Мне почему-то казалось, что вор обязательно проявит себя. А пока я намеревался вести следствие, как нас обучали в школе милиции. То есть начать с вызова и опроса лиц, имеющих доступ к ограбленному объекту.
В назначенное время у наших ворот появились все. Если бы только те, кого я ждал…

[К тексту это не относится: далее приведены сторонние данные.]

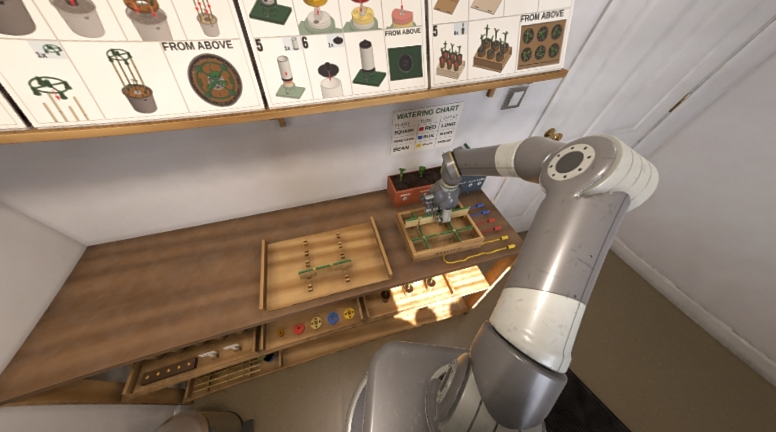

Ох, елки зеленые! Дьяка Филимона сопровождало трое стрельцов с бердышами на изготовку. Казначей Тюря рыдал в обнимку с женой и вопящими детьми. Боярин Мышкин так вообще умудрился приволочь за собой все подворье, жену, ребятишек, престарелых родителей, близкую и дальнюю родню, холопов, бабок, нянек — всех, от последнего служки до первого пастуха. Вой стоял — хоть уши затыкай! За всю мою практику ничего подобного не было. Они же все трое как на казнь собрались. Небось и рубахи чистые надели, и в церковь сходили, и завещание огласили, и милостыню нищим раздали… А на воротах наших уже сидел повсеместно известный юродивый Гришенька, в драной рубахе и с полупудовым крестом на шее, восторженно болтая босыми ногами:
— Вот и суд ваш, кровопийцы! Ужо покажет вам участковый… Никитка-то, он на правеж ох как скор! На сажень в землю видит, за версту вора чует. Довольно вам бога гневить, пора и ответ держать!
Толпа откликалась на его митинговые лозунги новыми взрывами стонов и рыданий.
— Гришенька! Смилуйся, помолись перед Господом за нас, грешных, — голосили бабы.
Я начал несколько нервничать. Баба Яга поняла мое состояние с полувзгляда и, быстро убрав со стола, кряхтя, направилась к двери.
— Всех сразу звать али по старшинству?
— Давай по старшинству, — подумав, кивнул я.
Пусть этот противный дьяк помучается в ожидании…
Не знаю, что им там сказала Яга, но крики за окнами стихли так резко, словно всем рты позатыкало. Минуту спустя бабка впустила в горницу дородного бородатого мужчину в дорогих одеждах и высокой бобровой шапке.
— Садитесь, гражданин.
Боярин остался стоять у входа, сверля меня суровым взглядом. Старуха незаметно отплыла в сторону и устроилась в уголке за печью с вязаньем. Я положил на стол планшетку, достал авторучку и приступил к планомерному допросу.
— Гражданин Мышкин?
— Бояре мы, — прогудел мужчина.
— Пройдите и сядьте! — повысил голос я. — Пока мы с вами просто беседуем. Не устраивает — можем продолжить в пыточной у Гороха. Я слышал, тамошние палачи — мастера своего дела.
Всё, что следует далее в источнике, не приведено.